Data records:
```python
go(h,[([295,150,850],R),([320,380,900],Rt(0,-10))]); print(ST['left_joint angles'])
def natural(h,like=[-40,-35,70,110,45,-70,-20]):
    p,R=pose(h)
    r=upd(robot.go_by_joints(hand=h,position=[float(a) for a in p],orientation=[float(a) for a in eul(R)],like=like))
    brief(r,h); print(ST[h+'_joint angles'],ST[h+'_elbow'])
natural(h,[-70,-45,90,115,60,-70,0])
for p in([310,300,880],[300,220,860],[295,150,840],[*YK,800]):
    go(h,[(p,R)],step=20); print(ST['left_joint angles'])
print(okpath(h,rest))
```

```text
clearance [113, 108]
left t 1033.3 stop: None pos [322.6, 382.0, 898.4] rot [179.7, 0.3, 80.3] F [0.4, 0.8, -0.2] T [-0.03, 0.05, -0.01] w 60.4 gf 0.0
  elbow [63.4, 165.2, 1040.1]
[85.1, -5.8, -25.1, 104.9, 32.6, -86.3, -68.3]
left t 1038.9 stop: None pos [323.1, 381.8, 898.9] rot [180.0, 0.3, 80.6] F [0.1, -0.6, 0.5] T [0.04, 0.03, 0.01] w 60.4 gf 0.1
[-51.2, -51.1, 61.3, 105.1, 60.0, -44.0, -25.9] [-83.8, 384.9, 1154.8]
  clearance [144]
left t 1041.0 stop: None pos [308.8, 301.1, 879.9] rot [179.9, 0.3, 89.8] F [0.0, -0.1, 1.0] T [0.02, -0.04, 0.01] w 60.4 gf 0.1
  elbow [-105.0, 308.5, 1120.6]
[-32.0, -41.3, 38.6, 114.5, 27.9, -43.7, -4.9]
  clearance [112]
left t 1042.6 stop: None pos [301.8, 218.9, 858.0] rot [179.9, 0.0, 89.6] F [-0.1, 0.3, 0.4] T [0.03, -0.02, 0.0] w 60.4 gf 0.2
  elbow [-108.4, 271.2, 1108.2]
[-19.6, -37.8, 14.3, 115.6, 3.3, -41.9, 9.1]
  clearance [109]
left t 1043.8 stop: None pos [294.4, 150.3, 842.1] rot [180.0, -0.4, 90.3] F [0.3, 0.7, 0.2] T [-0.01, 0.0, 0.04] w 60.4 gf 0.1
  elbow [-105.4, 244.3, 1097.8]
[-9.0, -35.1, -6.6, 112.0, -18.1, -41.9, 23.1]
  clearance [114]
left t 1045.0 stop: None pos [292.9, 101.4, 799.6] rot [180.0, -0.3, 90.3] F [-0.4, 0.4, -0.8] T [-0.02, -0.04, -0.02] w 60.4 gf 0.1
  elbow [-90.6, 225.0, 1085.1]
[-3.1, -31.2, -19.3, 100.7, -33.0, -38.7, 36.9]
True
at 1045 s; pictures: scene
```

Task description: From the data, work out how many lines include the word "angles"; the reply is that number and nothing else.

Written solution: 3